Case IV.—A. W., colored, aged 28. Mother suffers from neuralgia and headaches; one sister died of pulmonary tuberculosis. One brother is now serving a sentence at Moundsville Penitentiary for assault and battery. Another brother has been frequently arrested for various offenses.

Birth and childhood of patient apparently uneventful. During childhood fell from a fence following which he was unconscious for some time. Entered school between the ages of seven and eight, and attended regularly for about two years, when he became unruly and ungovernable—would play truant on frequent occasions, and finally left school before finishing the fourth grade. He worked around home for a little while, and was arrested the first time when eleven or twelve years old, for assault. At fourteen he was again arrested for some minor offense, and shortly afterwards was sentenced to one year in jail. On August 20, 1902, at the age of eighteen was arrested for carrying concealed weapons and discharging them in the street, for which offense he served five months in jail. March 3, 1903, sentenced to serve thirty days for larceny, and on the same date was further charged with disorderly conduct, for which he was given fifteen days in the workhouse. May 1, 1903, he was sentenced to sixty days in jail for petty larceny; July 18, 1903, charged with fornication, but charge was withdrawn. August 31, 1903, sentenced to thirty days in jail for being drunk and disorderly, and committing assault. November 1, 1903, sentenced to fifteen days in the workhouse on a charge of disorderly conduct. November 17, 1903, sentenced to twelve years for assault and highway robbery. He commenced using alcoholics at a very early age, and has indulged heavily since then. He was admitted to the Moundsville Penitentiary, December 13, 1903, where he remained until July 4, 1908, when he was transferred to Leavenworth. His record at the penitentiary is a very bad one, he was frequently punished for various offenses and showed a constant tendency to disobey rules and get into altercations with fellow prisoners. He was in solitary confinement several times, and forfeited almost all of his good time. Frequently became mildly excited, singing, shouting, praying and cursing in the most irrational manner. This state of excitement persisted unremittingly for seventy-two hours on one occasion. He declared that his lungs were rotting with tuberculosis or some other foul disease, and that he was suffocating. He persisted in exposing himself in a nude condition and refused nourishment.
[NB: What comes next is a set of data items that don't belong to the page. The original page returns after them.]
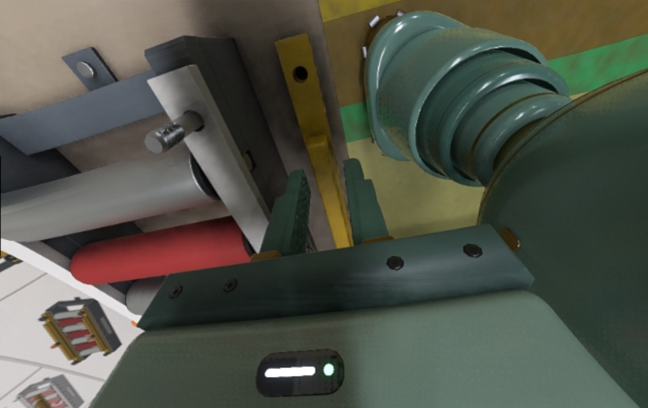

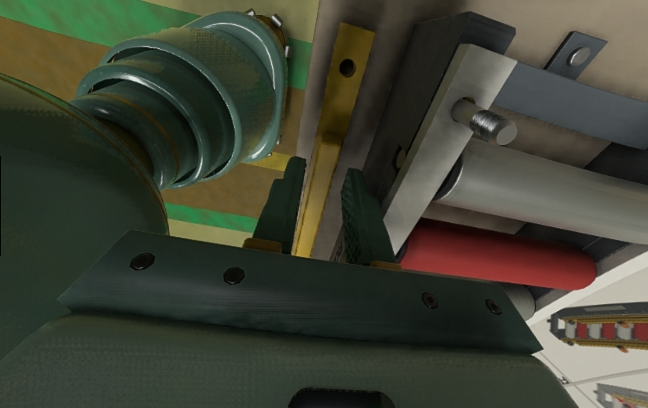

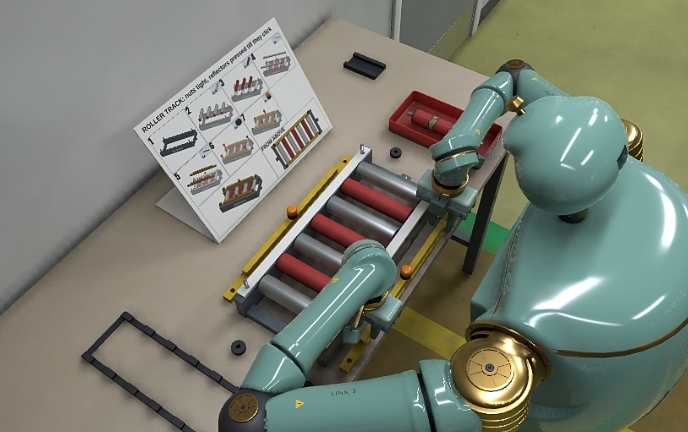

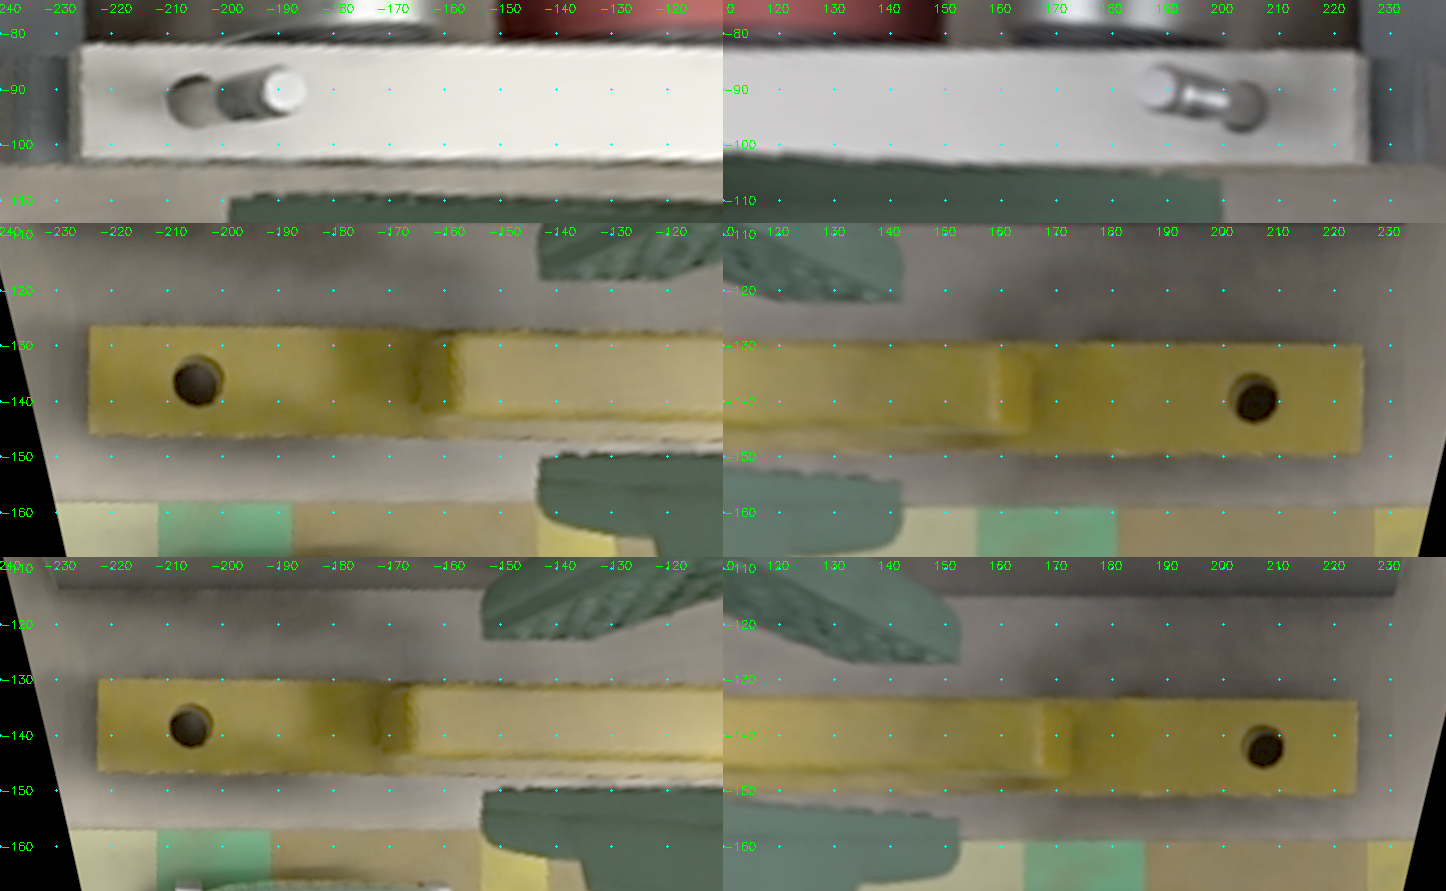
He was admitted to the Government Hospital for the Insane, December 24, 1909.

Physical examination showed him to be a well-developed, healthy negro. Both deep and superficial reflexes exaggerated; ankle clonus both sides; hyperæsthesia of abdomen and face. He stated that two or three months prior to his admission to this Hospital he became suspicious of his food; had a burning in his stomach after eating; believed that his health was failing him; his breath became short; voice weak and lungs rotting. Early in December, 1909, he believed that he had been chloroformed by the prison officials for five days; he was not certain how this was done but believed that it might have been poured through the keyhole. During this period he sang like a graphophone; voices said “move his head”, and his head would move itself. When his eyes were open he saw nothing unusual but when they were shut he could hear them operating a machine on his body; they were pumping his stomach, and he became a skeleton. This was done to him through prejudice; did not know who was prejudiced against him, but at the prison they know all about it. Said he had not slept a wink since his admission to the Hospital; his breath is short; he has pains around his heart, but thinks he is getting better now.
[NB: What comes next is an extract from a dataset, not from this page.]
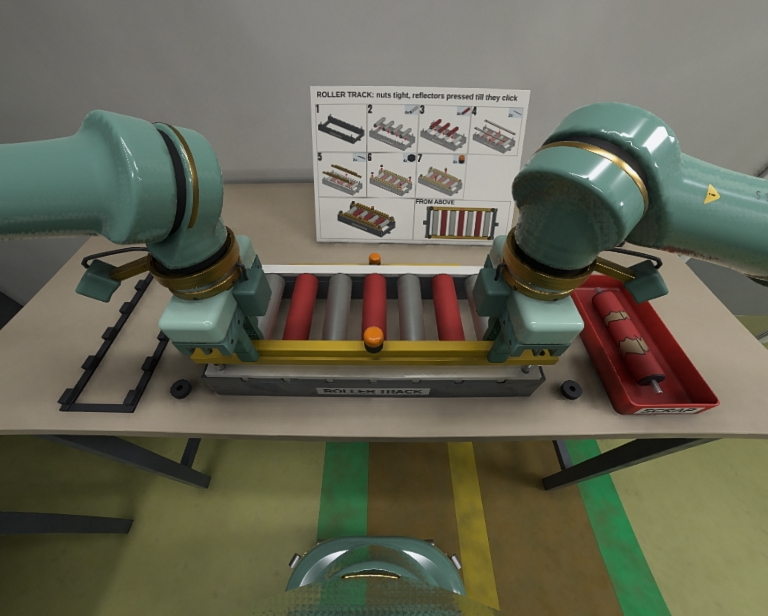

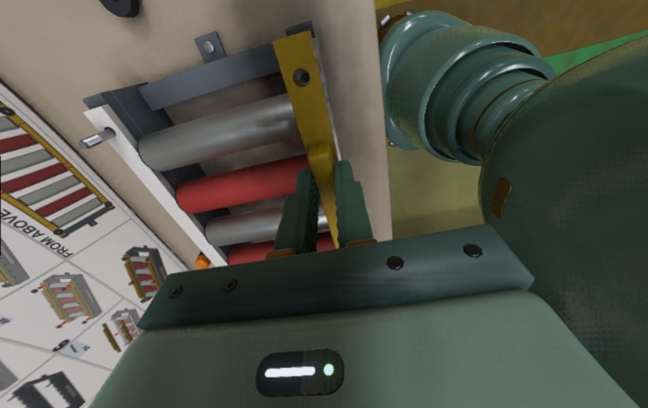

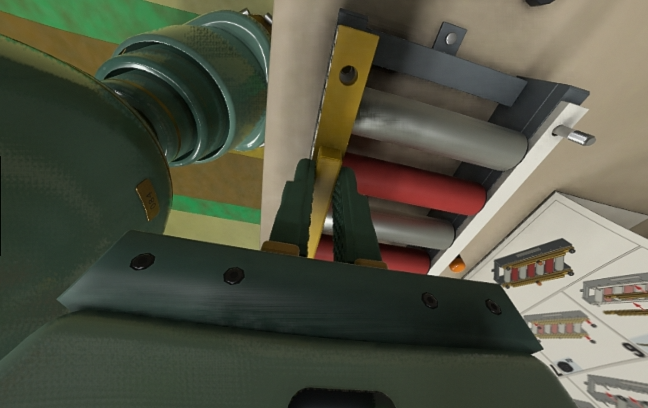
He was a negro of limited mental capacity and possessed very little acquired knowledge. He was clean and tidy in his habits, keenly interested in his environment, and well oriented in all spheres. He lacked insight into the nature of his trouble. Attention could be easily gained and held; he comprehended well and readily, and showed no memory defect. There was a very marked tendency to hypochondriasis and exaggeration of actual ills. Soon after admission the active symptoms of his disorder disappeared, and he gradually acquired an adequate amount of insight, realizing that he had been insane. His conduct, at first orderly, now assumed the same character as that at prison. He frequently became involved in altercations with other patients and on several occasions manifested decidedly vicious tendencies. He was almost absolutely unamenable to the Hospital regulations and on that account had to be frequently reprimanded. He incited the other patients in his ward to all sorts of misdemeanors, and when not having any complaints himself, would fight the other patients’ battles. He remained clearly oriented throughout. He was decidedly deficient morally—could not see where his life had been an unsocial one, and did not even promise to lead a better one in the future.
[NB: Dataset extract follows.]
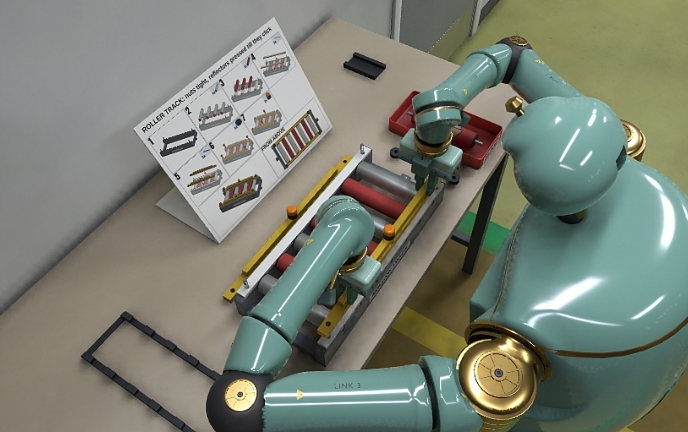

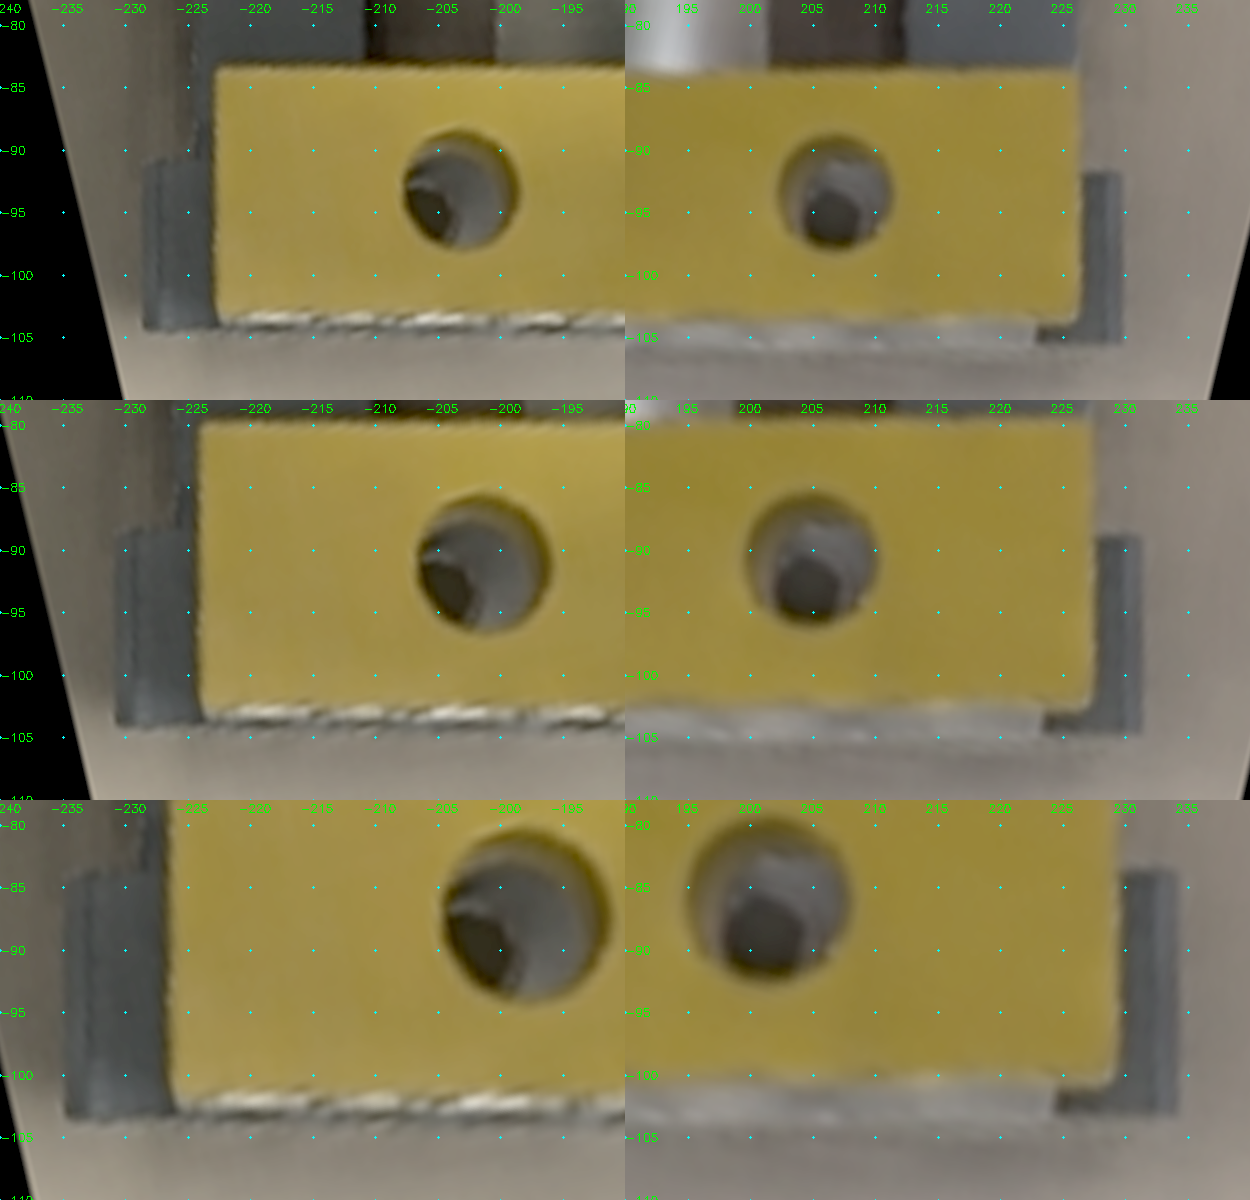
Here, again, we see disease and crime rampant in the family history of a man who himself began to manifest criminal tendencies at a very early age. His school career is characterized by truancy, and he never made an effort at an industrial career. At the age of eleven or twelve, we already find him arrested for an offense against the person, and before having reached his twentieth year he has received a penitentiary sentence of twelve years. His psychosis is unquestionably one belonging to that large group developing on a degenerative basis, the same soil which is at the bottom of his criminal career. What his future life is going to be may readily be surmised; he has not yet reached his thirtieth year—and by turning him loose at the expiration of his present sentence, society adds only another parasitic and infective organism to gnaw at its roots. It would be indeed ridiculous to expect the boy who at the age of nineteen was placed in the environment of a penitentiary—the hot-bed of crime—to be turned out a better man after having spent twelve years there. Something over two years has elapsed since the original publication of this paper and I am able to furnish some additional data concerning this case.

Upon the expiration of his sentence we were obliged to discharge the patient because he showed no symptoms of mental disease, and in consequence we had no authority for holding him in a hospital for the insane. He was discharged in March, 1912. In October of the same year he was again arrested, charged with assault with a dangerous weapon and received a seven-year penitentiary sentence.

There can be very little doubt as to what his future career will be following this second penitentiary sentence.

Case V.—W. A., white male, aged 36 on admission to the Government Hospital for the Insane, January 18, 1911. Father was an alcoholic; mother neurotic, one sister insane, one uncle suicide. Mother enjoyed good health during her pregnancy with the patient, but birth was an extremely difficult one.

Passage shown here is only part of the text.